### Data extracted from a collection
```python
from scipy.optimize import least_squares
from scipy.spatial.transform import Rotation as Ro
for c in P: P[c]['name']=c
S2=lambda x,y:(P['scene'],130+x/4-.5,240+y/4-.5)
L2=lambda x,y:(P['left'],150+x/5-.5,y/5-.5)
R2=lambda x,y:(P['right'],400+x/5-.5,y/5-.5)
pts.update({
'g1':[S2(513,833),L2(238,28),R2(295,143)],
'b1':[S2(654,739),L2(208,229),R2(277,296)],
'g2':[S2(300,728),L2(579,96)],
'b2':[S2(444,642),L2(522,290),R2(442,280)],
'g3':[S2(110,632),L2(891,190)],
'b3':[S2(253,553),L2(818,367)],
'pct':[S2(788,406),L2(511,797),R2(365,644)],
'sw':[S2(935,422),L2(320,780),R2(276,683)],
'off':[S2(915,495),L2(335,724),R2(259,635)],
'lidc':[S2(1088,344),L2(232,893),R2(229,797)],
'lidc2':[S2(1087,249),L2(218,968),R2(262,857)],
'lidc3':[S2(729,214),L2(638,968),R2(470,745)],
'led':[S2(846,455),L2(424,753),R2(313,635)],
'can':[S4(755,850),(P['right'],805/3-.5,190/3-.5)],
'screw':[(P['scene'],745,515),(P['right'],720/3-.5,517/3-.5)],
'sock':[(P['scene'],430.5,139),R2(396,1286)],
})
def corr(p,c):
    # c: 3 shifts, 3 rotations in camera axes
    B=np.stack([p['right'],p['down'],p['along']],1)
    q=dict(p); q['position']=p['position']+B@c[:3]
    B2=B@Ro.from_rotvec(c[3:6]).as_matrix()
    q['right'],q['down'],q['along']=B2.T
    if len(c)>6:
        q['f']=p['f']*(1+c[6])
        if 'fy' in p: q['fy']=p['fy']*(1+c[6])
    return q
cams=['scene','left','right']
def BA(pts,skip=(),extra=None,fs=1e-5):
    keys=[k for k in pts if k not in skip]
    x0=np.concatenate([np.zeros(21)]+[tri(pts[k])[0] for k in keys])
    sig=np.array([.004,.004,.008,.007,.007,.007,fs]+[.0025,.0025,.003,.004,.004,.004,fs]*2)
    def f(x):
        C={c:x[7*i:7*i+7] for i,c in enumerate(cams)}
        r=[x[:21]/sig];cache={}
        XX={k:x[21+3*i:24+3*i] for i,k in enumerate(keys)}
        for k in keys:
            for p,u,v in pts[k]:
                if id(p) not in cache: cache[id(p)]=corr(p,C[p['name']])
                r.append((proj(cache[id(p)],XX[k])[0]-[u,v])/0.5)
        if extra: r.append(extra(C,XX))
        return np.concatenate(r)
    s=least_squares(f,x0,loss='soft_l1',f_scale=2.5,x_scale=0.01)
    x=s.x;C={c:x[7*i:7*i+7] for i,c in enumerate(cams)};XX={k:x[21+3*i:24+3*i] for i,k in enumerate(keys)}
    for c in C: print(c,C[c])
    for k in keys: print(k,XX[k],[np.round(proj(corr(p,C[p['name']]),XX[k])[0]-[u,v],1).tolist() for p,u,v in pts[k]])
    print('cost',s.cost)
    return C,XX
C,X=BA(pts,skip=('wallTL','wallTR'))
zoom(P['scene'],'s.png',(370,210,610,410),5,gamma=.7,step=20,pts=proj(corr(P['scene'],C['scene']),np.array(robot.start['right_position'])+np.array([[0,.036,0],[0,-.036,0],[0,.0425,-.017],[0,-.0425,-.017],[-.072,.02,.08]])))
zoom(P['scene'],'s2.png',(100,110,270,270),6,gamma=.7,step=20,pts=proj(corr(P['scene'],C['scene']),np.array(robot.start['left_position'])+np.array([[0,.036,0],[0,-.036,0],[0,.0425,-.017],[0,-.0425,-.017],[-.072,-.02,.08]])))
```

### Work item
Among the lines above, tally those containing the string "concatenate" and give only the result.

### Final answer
2